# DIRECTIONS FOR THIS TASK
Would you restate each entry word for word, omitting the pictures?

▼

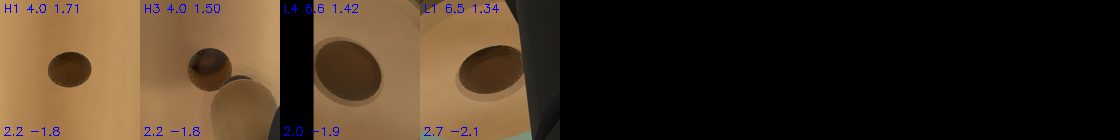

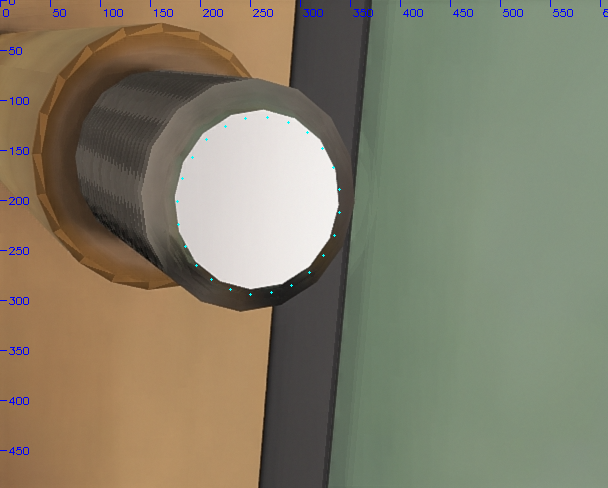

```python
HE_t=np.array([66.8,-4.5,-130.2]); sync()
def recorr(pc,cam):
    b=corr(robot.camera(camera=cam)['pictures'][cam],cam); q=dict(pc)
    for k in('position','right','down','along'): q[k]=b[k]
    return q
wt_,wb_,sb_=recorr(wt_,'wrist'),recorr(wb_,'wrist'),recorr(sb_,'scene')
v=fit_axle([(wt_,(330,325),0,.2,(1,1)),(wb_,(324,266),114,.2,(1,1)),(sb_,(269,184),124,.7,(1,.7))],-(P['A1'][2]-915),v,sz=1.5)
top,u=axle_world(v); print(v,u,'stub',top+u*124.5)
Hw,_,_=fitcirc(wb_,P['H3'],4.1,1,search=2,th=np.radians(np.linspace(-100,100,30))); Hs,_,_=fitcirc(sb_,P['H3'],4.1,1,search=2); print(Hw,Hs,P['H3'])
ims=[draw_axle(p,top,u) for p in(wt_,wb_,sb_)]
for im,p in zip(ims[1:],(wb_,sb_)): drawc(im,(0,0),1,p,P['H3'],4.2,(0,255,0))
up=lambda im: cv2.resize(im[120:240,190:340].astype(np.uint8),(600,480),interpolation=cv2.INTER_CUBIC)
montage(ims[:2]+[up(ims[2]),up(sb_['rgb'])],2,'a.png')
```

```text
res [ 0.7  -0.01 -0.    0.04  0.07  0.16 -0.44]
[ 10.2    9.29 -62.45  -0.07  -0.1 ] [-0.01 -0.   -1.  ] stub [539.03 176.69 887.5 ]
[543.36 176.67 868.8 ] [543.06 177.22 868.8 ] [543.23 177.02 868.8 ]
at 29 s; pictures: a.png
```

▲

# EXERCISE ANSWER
```python
HE_t=np.array([66.8,-4.5,-130.2]); sync()
def recorr(pc,cam):
    b=corr(robot.camera(camera=cam)['pictures'][cam],cam); q=dict(pc)
    for k in('position','right','down','along'): q[k]=b[k]
    return q
wt_,wb_,sb_=recorr(wt_,'wrist'),recorr(wb_,'wrist'),recorr(sb_,'scene')
v=fit_axle([(wt_,(330,325),0,.2,(1,1)),(wb_,(324,266),114,.2,(1,1)),(sb_,(269,184),124,.7,(1,.7))],-(P['A1'][2]-915),v,sz=1.5)
top,u=axle_world(v); print(v,u,'stub',top+u*124.5)
Hw,_,_=fitcirc(wb_,P['H3'],4.1,1,search=2,th=np.radians(np.linspace(-100,100,30))); Hs,_,_=fitcirc(sb_,P['H3'],4.1,1,search=2); print(Hw,Hs,P['H3'])
ims=[draw_axle(p,top,u) for p in(wt_,wb_,sb_)]
for im,p in zip(ims[1:],(wb_,sb_)): drawc(im,(0,0),1,p,P['H3'],4.2,(0,255,0))
up=lambda im: cv2.resize(im[120:240,190:340].astype(np.uint8),(600,480),interpolation=cv2.INTER_CUBIC)
montage(ims[:2]+[up(ims[2]),up(sb_['rgb'])],2,'a.png')
```

```text
res [ 0.7  -0.01 -0.    0.04  0.07  0.16 -0.44]
[ 10.2    9.29 -62.45  -0.07  -0.1 ] [-0.01 -0.   -1.  ] stub [539.03 176.69 887.5 ]
[543.36 176.67 868.8 ] [543.06 177.22 868.8 ] [543.23 177.02 868.8 ]
at 29 s; pictures: a.png
```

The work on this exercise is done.